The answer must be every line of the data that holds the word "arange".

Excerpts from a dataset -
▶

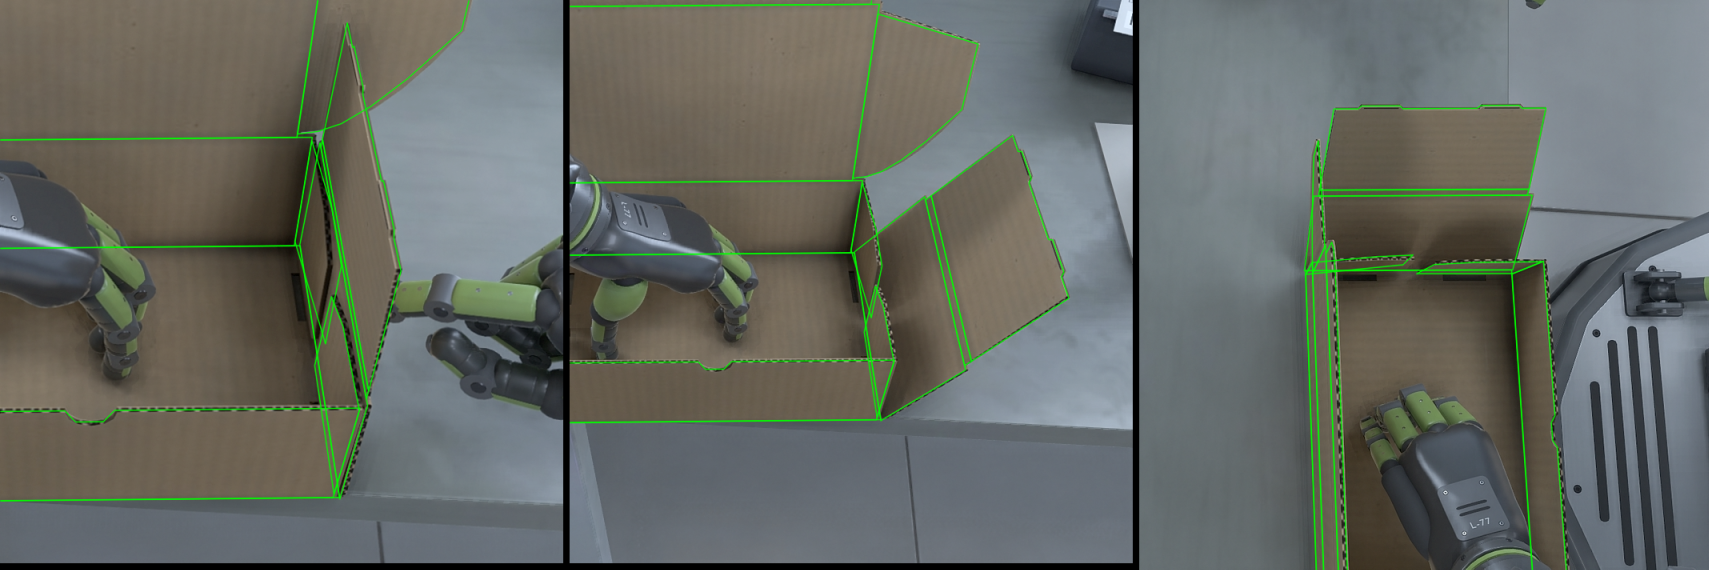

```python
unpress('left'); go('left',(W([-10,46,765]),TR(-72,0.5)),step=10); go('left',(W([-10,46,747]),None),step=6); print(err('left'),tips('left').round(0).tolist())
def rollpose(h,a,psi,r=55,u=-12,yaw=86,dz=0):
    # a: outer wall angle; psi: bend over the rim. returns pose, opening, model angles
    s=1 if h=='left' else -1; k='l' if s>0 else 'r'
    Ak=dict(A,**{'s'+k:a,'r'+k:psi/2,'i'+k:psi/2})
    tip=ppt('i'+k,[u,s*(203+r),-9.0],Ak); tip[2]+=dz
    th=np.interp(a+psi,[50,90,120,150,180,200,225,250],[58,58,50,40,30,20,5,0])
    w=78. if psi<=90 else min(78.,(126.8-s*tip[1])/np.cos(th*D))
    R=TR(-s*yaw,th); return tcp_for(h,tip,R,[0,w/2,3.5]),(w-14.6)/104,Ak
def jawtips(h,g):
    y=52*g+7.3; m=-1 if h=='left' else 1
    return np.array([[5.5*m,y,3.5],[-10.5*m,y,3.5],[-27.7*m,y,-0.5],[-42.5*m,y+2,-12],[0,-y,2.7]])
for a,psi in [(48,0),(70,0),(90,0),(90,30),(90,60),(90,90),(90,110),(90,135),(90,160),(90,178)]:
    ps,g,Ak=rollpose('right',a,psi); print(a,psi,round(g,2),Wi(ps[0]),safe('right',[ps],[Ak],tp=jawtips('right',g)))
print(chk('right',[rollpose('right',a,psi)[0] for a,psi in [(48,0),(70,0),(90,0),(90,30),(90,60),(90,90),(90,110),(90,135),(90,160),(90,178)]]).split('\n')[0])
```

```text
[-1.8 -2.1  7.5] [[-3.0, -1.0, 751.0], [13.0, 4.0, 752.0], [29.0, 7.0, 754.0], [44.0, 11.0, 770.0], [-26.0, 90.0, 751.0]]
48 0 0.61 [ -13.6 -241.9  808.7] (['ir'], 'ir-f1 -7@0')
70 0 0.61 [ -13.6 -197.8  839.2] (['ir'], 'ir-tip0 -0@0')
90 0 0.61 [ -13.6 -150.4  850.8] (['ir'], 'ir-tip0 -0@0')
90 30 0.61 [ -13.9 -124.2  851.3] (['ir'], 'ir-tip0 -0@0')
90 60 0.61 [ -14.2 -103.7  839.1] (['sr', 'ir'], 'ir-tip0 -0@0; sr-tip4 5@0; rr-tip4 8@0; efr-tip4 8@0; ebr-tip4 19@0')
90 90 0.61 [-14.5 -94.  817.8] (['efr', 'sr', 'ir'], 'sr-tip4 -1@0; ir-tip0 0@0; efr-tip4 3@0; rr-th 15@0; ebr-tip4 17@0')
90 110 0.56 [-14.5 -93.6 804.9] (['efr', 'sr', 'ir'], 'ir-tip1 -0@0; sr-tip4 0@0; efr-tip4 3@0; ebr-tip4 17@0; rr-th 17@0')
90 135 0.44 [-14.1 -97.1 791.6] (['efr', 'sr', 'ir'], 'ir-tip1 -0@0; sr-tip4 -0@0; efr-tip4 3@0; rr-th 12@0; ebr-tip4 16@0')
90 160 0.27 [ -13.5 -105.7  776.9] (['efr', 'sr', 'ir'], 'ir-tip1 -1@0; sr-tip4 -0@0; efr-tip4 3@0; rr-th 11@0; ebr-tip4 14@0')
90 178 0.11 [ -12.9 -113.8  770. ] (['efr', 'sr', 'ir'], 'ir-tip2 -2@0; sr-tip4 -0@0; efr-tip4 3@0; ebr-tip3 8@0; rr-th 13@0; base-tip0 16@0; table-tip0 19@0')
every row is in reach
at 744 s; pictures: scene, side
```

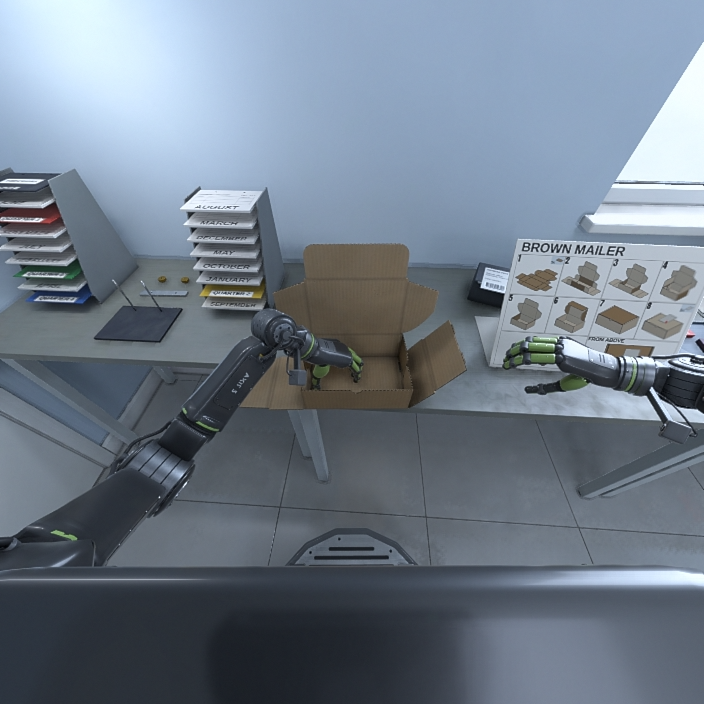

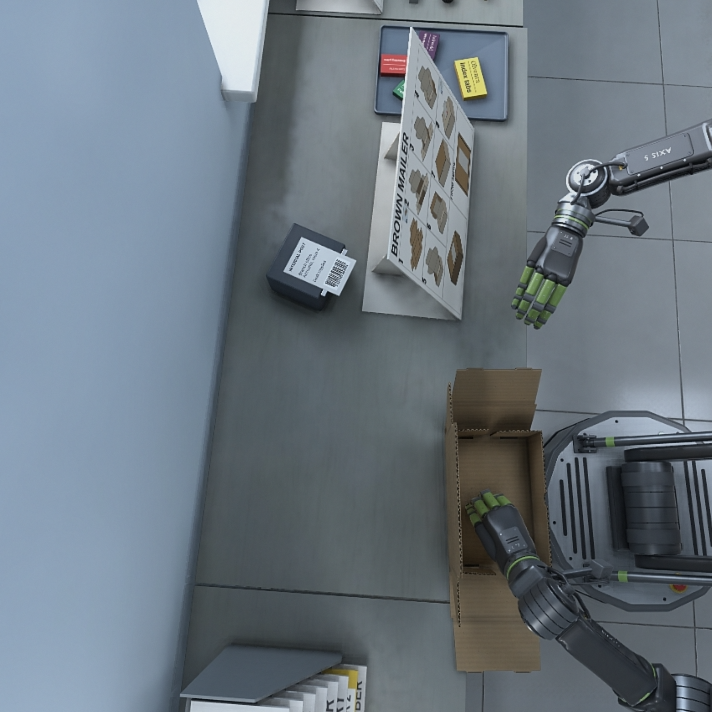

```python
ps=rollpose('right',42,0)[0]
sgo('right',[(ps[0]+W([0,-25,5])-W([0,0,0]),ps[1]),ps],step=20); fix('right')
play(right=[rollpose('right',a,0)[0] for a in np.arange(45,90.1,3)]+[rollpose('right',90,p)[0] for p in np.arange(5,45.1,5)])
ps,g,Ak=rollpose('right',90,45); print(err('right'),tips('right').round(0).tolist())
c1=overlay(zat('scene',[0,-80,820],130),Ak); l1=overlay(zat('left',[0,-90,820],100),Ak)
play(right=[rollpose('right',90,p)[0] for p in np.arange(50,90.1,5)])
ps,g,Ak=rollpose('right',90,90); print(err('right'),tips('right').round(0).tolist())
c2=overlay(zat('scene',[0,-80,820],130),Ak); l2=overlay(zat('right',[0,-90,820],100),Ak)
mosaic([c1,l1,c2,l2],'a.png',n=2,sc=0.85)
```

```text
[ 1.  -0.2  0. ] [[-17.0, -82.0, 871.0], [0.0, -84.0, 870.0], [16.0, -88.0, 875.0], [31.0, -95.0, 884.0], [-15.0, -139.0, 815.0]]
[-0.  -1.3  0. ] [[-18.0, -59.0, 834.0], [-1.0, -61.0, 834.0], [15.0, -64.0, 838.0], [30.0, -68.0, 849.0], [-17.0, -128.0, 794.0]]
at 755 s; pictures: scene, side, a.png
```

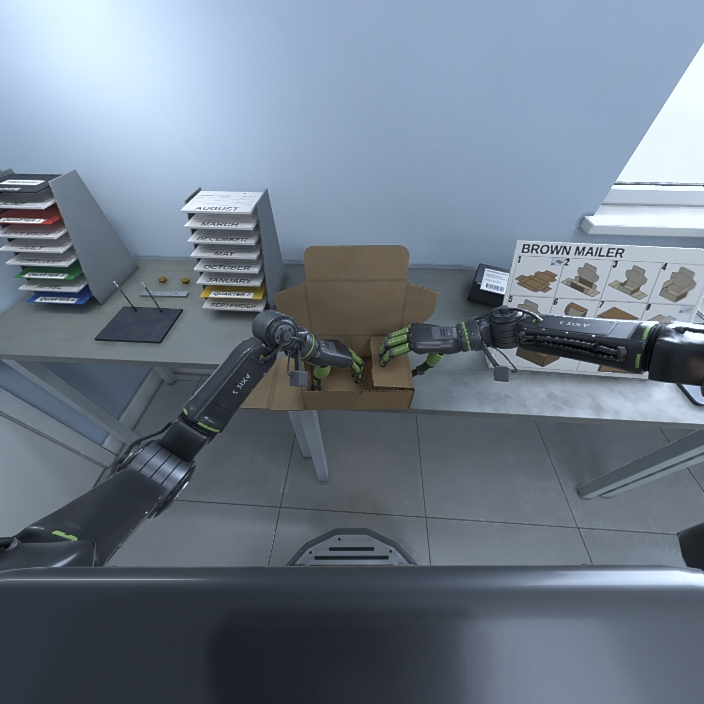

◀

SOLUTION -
play(right=[rollpose('right',a,0)[0] for a in np.arange(45,90.1,3)]+[rollpose('right',90,p)[0] for p in np.arange(5,45.1,5)])
play(right=[rollpose('right',90,p)[0] for p in np.arange(50,90.1,5)])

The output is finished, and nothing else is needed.